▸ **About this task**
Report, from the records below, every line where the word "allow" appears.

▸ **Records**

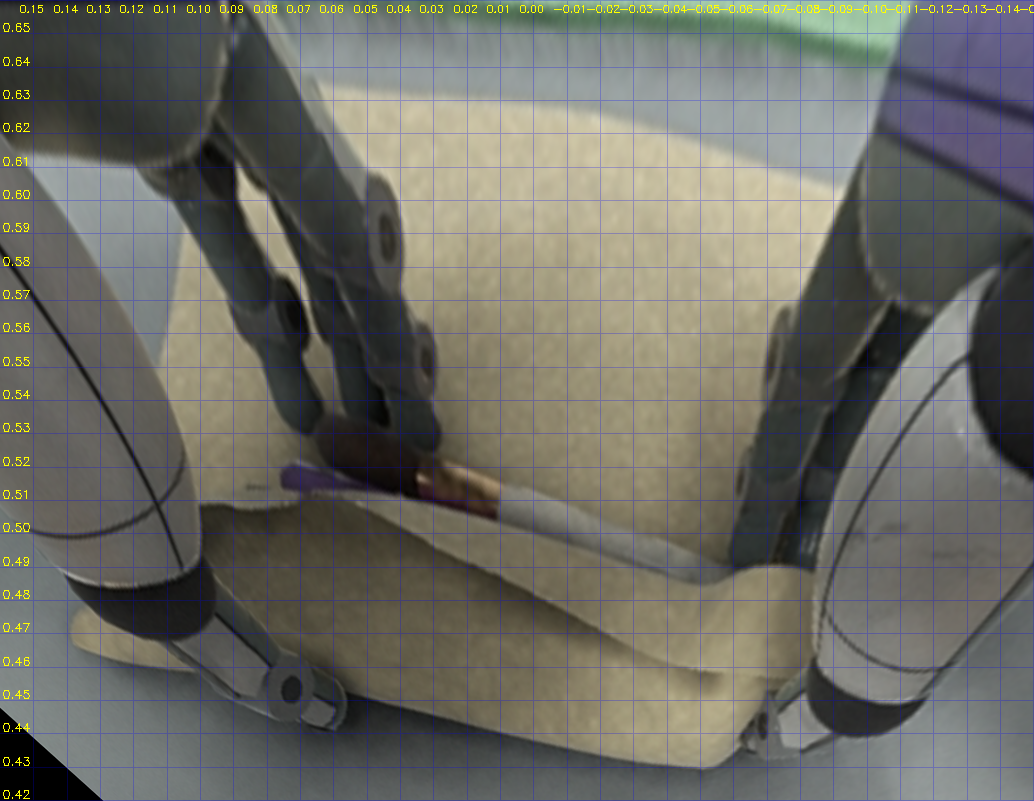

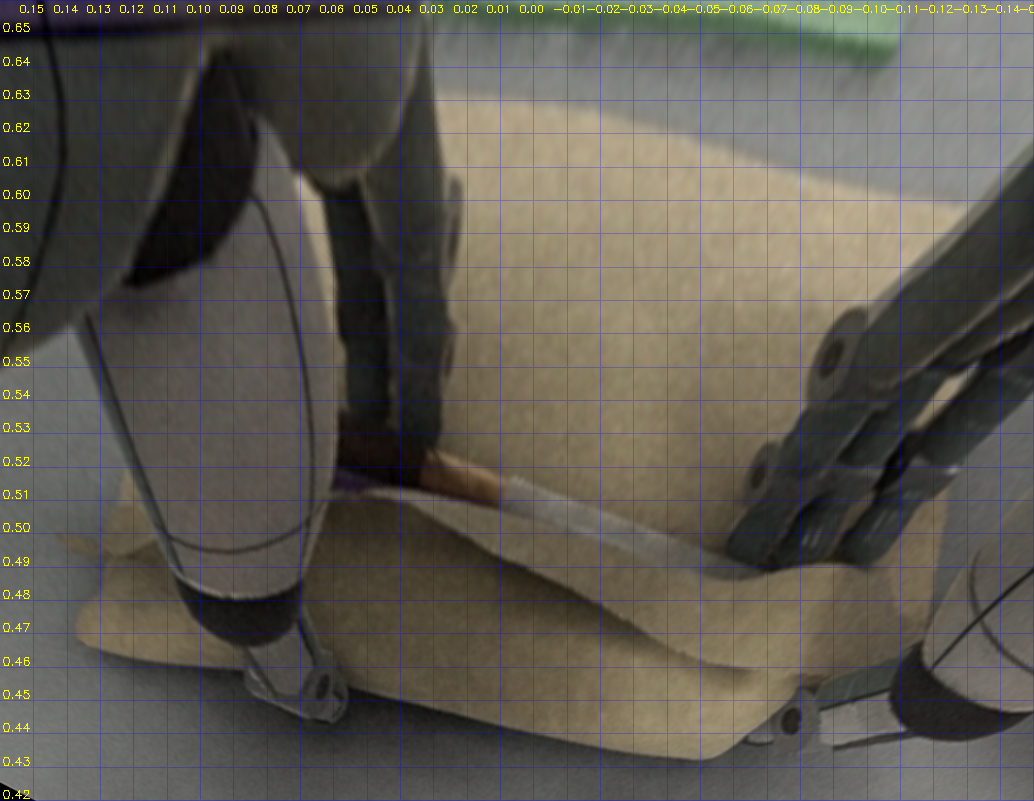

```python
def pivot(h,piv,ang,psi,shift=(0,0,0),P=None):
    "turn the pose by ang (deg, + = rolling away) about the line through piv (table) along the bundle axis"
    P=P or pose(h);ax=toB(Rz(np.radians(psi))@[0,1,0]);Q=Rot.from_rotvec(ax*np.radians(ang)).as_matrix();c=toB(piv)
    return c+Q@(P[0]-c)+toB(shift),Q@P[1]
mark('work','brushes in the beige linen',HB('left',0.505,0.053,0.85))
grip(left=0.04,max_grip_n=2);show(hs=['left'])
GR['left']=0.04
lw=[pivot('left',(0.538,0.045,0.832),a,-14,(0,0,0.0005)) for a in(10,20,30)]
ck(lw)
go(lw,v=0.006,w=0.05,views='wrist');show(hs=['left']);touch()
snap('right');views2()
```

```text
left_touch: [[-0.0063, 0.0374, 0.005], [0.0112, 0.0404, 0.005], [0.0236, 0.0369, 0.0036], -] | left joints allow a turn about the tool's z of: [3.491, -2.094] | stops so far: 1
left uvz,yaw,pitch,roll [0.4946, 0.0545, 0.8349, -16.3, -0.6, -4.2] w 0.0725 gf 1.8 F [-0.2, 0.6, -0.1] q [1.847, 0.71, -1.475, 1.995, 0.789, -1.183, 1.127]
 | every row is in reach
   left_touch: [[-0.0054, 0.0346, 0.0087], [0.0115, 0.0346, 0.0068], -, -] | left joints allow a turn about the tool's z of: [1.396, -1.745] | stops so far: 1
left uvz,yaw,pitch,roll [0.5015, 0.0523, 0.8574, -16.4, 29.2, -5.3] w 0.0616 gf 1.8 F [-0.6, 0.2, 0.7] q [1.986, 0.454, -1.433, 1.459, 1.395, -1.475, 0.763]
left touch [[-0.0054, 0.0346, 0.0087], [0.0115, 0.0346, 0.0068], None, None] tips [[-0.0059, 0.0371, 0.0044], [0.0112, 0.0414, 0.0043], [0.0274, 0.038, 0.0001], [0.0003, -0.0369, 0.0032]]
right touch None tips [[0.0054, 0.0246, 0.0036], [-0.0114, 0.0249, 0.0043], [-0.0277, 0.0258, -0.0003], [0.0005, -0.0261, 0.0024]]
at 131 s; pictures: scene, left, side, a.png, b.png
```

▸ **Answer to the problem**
left_touch: [[-0.0063, 0.0374, 0.005], [0.0112, 0.0404, 0.005], [0.0236, 0.0369, 0.0036], -] | left joints allow a turn about the tool's z of: [3.491, -2.094] | stops so far: 1
   left_touch: [[-0.0054, 0.0346, 0.0087], [0.0115, 0.0346, 0.0068], -, -] | left joints allow a turn about the tool's z of: [1.396, -1.745] | stops so far: 1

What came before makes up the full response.